Export-Import Bank of India projections point to merchandise exports of $108.1 billion for the second quarter of FY2026-27 covering July through September, with non-oil exports forecast at $92.1 billion for the same period. Trade economists note that meeting this forecast will depend heavily on how ongoing tariff negotiations with the United States and the newly concluded India-EU trade agreement translate into actual order flow over the coming two quarters, rather than simply remaining commitments on paper.

Policy and Market Reaction

Commerce Ministry officials have pointed to the widening deficit as a reason to accelerate market diversification efforts, noting that dependence on a narrow set of trading partners and product categories leaves India’s export performance exposed to demand shocks in any single market. Industry bodies representing engineering exporters and pharmaceutical manufacturers have called for expanded production-linked incentive coverage to help exporters compete on cost, particularly as several Southeast Asian competitors continue to undercut Indian pricing in similar product categories.
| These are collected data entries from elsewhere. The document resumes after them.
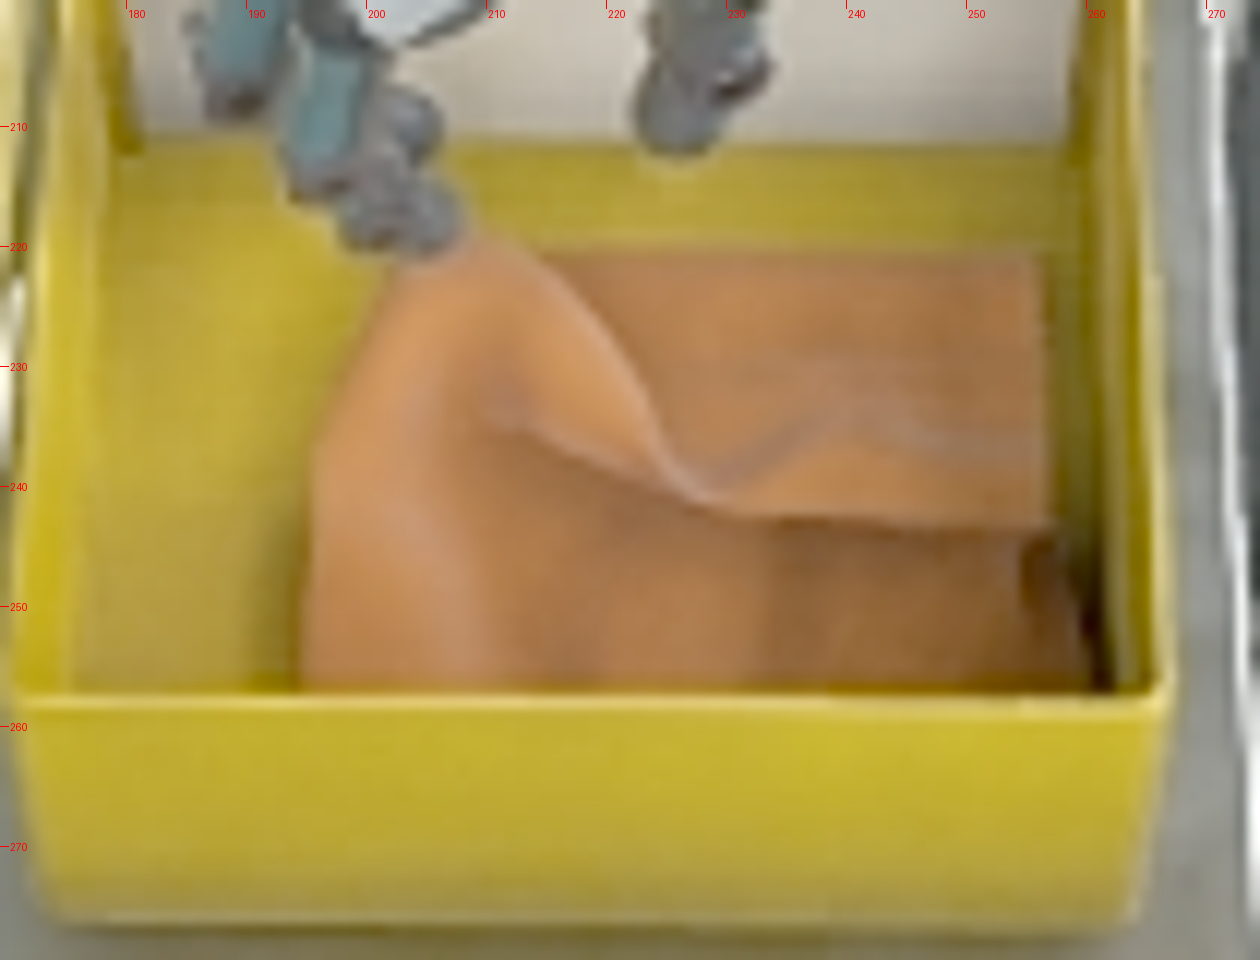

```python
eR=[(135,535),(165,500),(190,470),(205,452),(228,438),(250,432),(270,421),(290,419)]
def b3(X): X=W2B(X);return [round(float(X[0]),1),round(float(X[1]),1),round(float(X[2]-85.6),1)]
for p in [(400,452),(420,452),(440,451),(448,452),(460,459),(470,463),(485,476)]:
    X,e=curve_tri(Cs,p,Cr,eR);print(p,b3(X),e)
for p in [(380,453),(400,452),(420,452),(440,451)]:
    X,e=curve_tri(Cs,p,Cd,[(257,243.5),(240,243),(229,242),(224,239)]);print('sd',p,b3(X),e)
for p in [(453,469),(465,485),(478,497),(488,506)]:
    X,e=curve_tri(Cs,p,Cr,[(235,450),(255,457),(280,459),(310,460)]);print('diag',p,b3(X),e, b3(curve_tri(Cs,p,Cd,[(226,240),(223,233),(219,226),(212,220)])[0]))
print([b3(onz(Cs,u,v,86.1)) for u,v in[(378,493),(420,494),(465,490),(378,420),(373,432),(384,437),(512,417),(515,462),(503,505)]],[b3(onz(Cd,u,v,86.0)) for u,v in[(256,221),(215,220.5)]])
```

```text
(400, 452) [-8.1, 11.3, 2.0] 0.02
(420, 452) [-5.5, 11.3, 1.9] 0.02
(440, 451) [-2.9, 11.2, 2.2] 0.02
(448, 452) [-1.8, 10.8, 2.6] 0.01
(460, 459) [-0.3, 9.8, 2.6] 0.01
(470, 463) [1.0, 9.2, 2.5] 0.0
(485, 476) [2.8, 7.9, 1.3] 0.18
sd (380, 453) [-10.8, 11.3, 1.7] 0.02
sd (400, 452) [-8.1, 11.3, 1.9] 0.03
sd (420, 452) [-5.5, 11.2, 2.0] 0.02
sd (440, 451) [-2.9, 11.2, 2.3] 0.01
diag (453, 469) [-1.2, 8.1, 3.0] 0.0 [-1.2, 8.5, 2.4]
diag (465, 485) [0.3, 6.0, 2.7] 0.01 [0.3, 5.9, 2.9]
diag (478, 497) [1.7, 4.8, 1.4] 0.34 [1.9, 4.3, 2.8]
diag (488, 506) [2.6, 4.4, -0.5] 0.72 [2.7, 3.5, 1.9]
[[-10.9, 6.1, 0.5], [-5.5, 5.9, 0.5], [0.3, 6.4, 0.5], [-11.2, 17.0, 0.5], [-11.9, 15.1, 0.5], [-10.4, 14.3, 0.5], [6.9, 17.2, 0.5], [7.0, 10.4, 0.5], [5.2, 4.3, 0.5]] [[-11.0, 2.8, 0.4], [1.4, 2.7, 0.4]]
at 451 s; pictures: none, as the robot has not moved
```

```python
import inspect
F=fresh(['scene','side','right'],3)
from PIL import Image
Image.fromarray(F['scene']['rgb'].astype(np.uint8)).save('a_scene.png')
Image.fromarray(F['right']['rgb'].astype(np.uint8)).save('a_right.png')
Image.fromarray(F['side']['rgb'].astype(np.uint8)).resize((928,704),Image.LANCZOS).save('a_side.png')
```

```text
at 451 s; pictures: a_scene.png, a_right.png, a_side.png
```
Currency analysts have flagged the wider deficit as a modest headwind for the rupee, though they note that resilient services exports and steady remittance inflows have so far cushioned the impact on the broader current account.

What to Watch Next

With the Q2 FY26-27 export forecast now in play, the coming quarter’s trade data will be an important test of whether India’s export engine can regain the momentum needed to narrow the gap with import growth. Analysts will also be watching closely for the practical effects of the India-EU FTA and the emerging US interim trade arrangement, both of which carry the potential to meaningfully shift the composition and pace of India’s outbound trade over the next several quarters.